Bavarian deputy PM Hubert Aiwanger to remain in office – despite reports he publicly mocked the Holocaust during high school.
By Ben Cohen, The Algemeiner
The German federal government’s top official tasked with combating antisemitism has strongly criticized the decision of Bavaria’s prime minister to allow his deputy — accused of authoring and distributing a leaflet demeaning the Holocaust while a schoolboy — to remain in office.
Felix Klein — the federal government’s commissioner for Jewish life and the fight against antisemitism — warned that the decision of Markus Söder, the prime minister of the southern state of Bavaria, to permit his deputy Hubert Aiwanger to stay in his post could result in “catastrophic consequences” for the ongoing tasks of combating Jew-hatred and commemorating the Holocaust.
“After Prime Minister Söder’s decision to leave Mr.
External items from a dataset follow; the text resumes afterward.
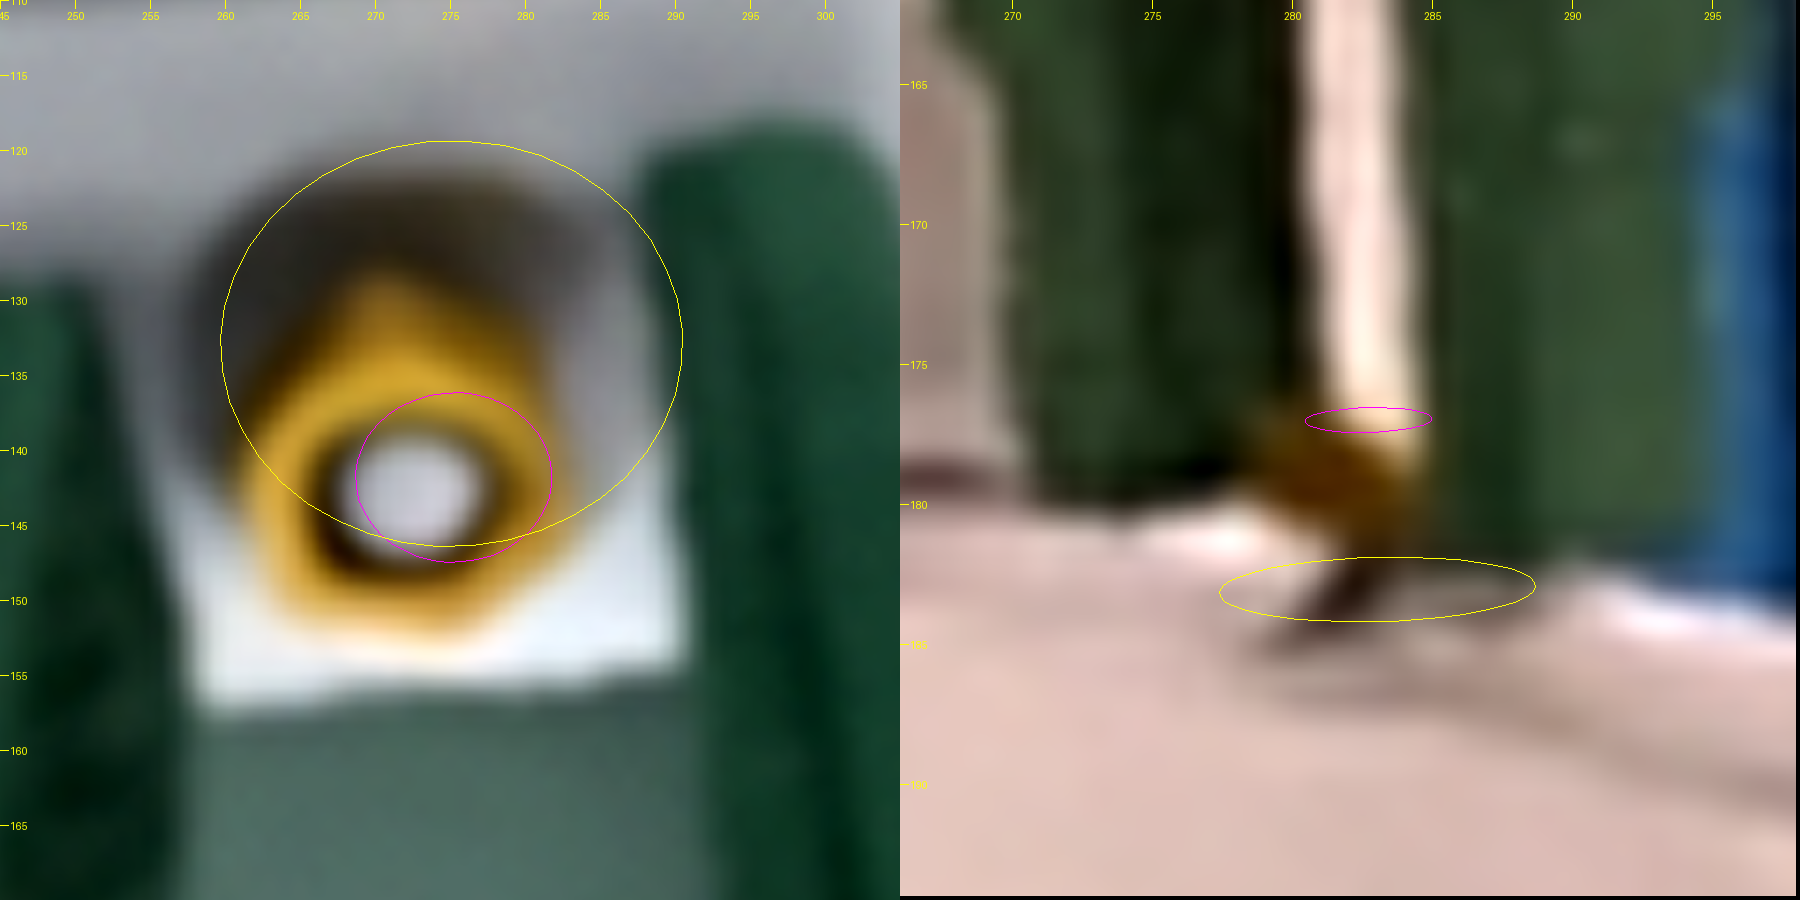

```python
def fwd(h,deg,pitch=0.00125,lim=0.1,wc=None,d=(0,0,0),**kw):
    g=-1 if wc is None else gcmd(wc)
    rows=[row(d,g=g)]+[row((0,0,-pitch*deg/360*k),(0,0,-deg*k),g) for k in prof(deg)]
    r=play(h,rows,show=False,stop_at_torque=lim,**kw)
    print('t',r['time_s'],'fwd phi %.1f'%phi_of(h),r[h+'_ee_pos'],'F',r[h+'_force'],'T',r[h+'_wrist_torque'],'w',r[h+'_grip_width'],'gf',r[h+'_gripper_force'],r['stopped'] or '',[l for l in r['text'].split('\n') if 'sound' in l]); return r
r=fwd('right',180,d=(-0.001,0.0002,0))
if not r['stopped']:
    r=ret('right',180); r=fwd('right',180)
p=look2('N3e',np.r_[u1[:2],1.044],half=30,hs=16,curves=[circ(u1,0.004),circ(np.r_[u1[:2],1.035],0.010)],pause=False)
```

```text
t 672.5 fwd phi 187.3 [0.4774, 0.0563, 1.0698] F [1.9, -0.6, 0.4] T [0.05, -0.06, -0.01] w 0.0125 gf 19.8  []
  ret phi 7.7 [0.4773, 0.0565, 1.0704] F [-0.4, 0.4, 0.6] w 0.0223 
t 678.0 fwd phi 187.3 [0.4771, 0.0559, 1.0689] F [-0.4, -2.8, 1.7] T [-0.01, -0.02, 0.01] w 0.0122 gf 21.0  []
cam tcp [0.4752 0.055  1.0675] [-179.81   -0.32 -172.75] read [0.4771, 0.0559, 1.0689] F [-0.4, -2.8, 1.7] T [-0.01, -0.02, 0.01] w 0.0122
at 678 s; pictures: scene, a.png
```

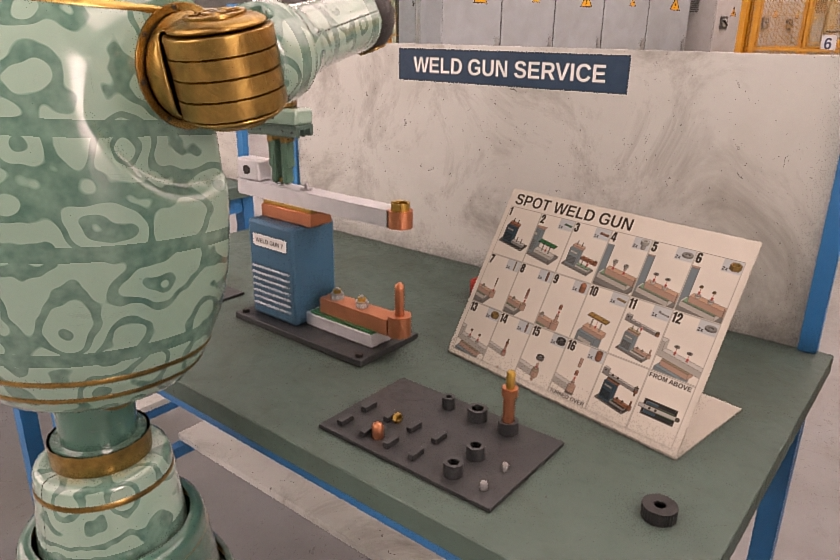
Aiwanger in office, the Bavarian state government should not return to the political agenda,” Klein told German media outlets on Monday. “The matter has damaged the fight against antisemitism in our country.”
A report in the the Munich-based Sueddeutsche Zeitung (SZ) news outlet ten days ago claimed that Aiwanger was behind a typewritten leaflet mocking the Holocaust distributed at the Burkhart Gymnasium in the town of Mallersdorf-Pfaffenberg in 1987, when he was 17. According to the SZ, members of staff and former students at the school confirmed that Aiwanger had been summoned before a school disciplinary committee over the leaflet and was sanctioned as a result.
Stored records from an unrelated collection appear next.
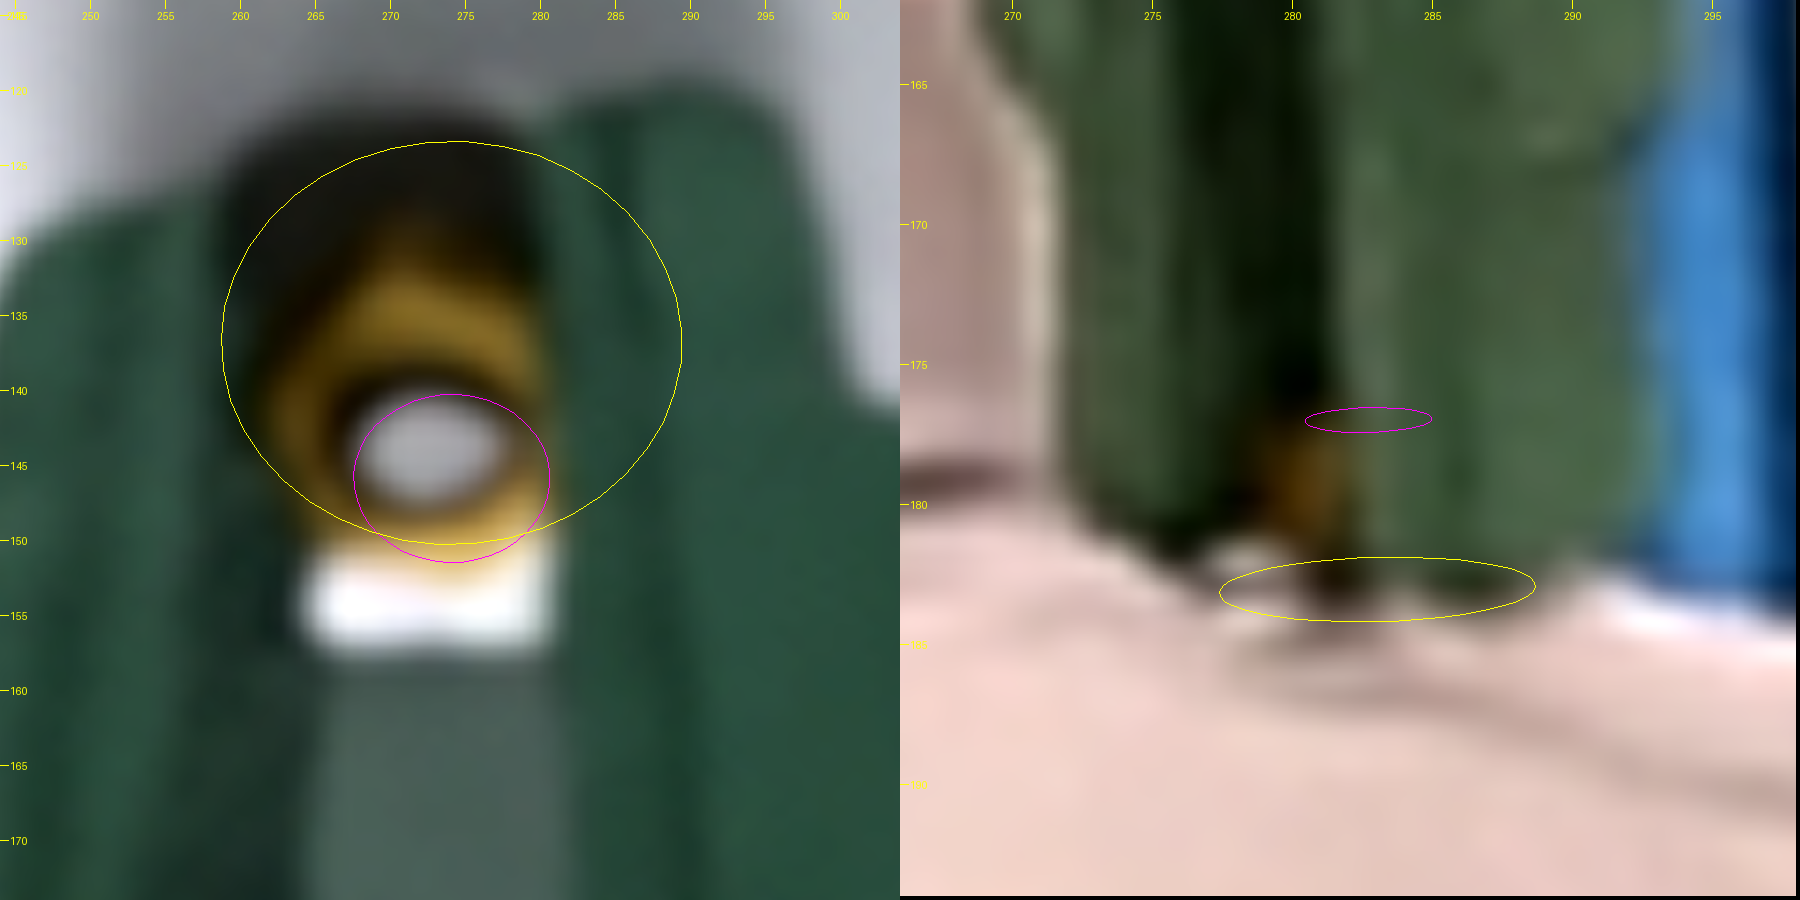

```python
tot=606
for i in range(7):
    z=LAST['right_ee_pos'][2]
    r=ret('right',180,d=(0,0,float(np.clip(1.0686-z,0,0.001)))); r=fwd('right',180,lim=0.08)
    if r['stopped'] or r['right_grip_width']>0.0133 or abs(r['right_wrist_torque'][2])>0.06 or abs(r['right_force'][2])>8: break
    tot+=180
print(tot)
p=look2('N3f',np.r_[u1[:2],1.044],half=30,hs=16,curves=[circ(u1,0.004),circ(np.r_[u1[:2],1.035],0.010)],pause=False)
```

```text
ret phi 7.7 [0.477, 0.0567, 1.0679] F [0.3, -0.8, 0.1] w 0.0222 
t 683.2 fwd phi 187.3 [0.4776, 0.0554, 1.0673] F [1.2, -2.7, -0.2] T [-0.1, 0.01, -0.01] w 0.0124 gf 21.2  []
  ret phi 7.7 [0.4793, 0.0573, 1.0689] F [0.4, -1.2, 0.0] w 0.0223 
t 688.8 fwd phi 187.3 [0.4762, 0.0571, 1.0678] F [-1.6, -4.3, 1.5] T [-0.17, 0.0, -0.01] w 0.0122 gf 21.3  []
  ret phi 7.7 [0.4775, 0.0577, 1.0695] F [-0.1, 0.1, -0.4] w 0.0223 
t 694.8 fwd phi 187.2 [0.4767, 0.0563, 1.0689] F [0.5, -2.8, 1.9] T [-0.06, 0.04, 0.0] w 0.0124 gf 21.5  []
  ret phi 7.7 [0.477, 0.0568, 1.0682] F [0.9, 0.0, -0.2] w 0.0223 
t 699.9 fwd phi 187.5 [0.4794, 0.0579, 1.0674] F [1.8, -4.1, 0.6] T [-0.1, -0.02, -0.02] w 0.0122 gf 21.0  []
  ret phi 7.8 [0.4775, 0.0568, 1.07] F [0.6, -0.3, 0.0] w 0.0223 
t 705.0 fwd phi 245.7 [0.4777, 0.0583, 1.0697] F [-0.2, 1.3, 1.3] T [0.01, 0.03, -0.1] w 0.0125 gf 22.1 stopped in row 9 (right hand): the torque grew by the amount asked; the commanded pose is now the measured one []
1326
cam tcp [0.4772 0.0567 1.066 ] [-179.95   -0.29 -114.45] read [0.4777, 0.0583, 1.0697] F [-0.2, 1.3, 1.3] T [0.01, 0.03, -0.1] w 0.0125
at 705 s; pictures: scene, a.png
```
The leaflet parodied national history competitions through demeaning references to the Holocaust. For example, the “prize” for the best answer to the question “Who is the greatest traitor to the fatherland?” was “a complimentary flight through the chimney at Auschwitz.”
Similar “prizes” were offered for answers to other questions, among them a “lifelong stay in a mass grave,” “a free shot in the back of the neck,” “a ticket … to the entertainment quarter Auschwitz,” and a “night’s stay in the Gestapo cellar, then a trip to Dachau.”
Aiwanger furiously denied being the author of the leaflet, for which his brother Helmut later claimed responsibility. However, Jewish leaders and German politicians across the spectrum were unimpressed by his denial, pointing to the presence of copies of the leaflet in his school bag. As the scandal intensified, former schoolmates of Aiwanger’s gave interviews in which they accused the deputy prime minister, now 52, of delivering Hitler salutes, imitating Hitler’s speeches, and cracking antisemitic and racist jokes.
At a hastily organized press conference on Sunday, Söder — who faces state parliamentary elections on Oct. 8 — confirmed that he had opted against firing Aiwanger.
“I know not everyone will like my decision, and others will have residual doubts. But I stress again, this result is the outcome of a fair and orderly process,” he said.
Söder nonetheless criticized Aiwanger for his handling of the controversy.
“To first dispute everything, then partly admit some things, some of the contradictions, this has not increased his credibility in the past week,” Söder said. However, given that the leaflet was published 35 years ago, that there was no evidence of Hubert Aiwanger’s authorship, and that Aiwanger had not made any antisemitic statements since then, “in my opinion, dismissal from office would not be proportionate,” he said.
“Late, and in my view not too late, there was a clear apology and clear distancing of himself from the comments. This was right and necessary,” he added.
Separately, Aiwanger told the newspaper Bild that he saw “no reason whatsoever to resign or to be released from office.”
Klein countered by saying that Aiwanger should have resigned because of “insufficient information about his connection to the antisemitic hate leaflet and his statement that the Shoah was used here for party political purposes.” Last week, Aiwanger complained that the scandal was “now being used in a political campaign against me and my party.”
Klein expressed concern that the scandal would allow party political considerations to compromise the struggle against antisemitism and the commemoration of the Holocaust. In 2022, the German authorities registered about 2,500 antisemitic incidents — including a record number that involved extreme violence.